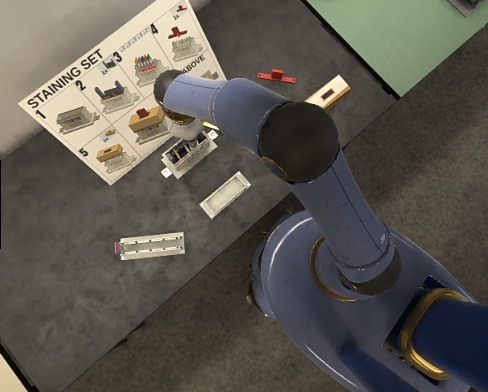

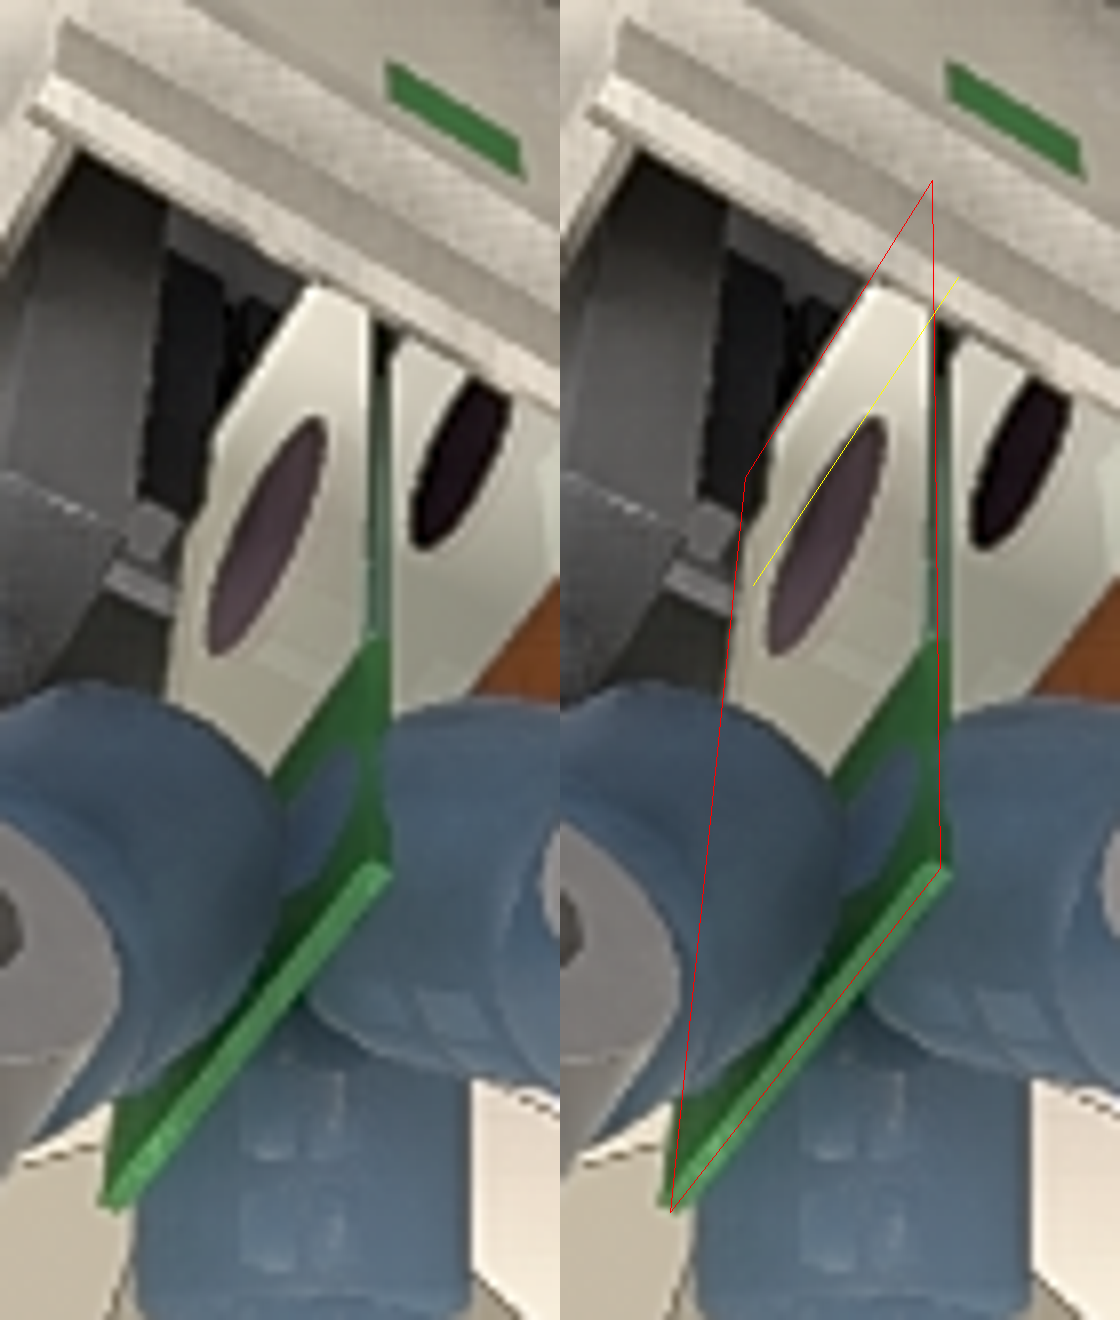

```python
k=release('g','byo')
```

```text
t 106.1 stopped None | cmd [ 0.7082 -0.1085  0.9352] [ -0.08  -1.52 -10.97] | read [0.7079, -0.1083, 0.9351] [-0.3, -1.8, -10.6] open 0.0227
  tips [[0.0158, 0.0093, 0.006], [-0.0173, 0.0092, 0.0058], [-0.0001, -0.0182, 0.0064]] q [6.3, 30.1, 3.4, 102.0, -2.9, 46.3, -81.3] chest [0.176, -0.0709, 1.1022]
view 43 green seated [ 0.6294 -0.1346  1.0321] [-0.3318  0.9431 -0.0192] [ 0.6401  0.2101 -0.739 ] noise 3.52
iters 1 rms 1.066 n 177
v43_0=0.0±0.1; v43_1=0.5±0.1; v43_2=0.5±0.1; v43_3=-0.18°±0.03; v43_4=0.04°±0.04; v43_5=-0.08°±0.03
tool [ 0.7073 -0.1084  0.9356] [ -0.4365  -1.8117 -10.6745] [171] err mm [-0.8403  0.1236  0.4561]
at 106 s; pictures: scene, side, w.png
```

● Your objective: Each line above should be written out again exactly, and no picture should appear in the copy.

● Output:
```python
k=release('g','byo')
```

```text
t 106.1 stopped None | cmd [ 0.7082 -0.1085  0.9352] [ -0.08  -1.52 -10.97] | read [0.7079, -0.1083, 0.9351] [-0.3, -1.8, -10.6] open 0.0227
  tips [[0.0158, 0.0093, 0.006], [-0.0173, 0.0092, 0.0058], [-0.0001, -0.0182, 0.0064]] q [6.3, 30.1, 3.4, 102.0, -2.9, 46.3, -81.3] chest [0.176, -0.0709, 1.1022]
view 43 green seated [ 0.6294 -0.1346  1.0321] [-0.3318  0.9431 -0.0192] [ 0.6401  0.2101 -0.739 ] noise 3.52
iters 1 rms 1.066 n 177
v43_0=0.0±0.1; v43_1=0.5±0.1; v43_2=0.5±0.1; v43_3=-0.18°±0.03; v43_4=0.04°±0.04; v43_5=-0.08°±0.03
tool [ 0.7073 -0.1084  0.9356] [ -0.4365  -1.8117 -10.6745] [171] err mm [-0.8403  0.1236  0.4561]
at 106 s; pictures: scene, side, w.png
```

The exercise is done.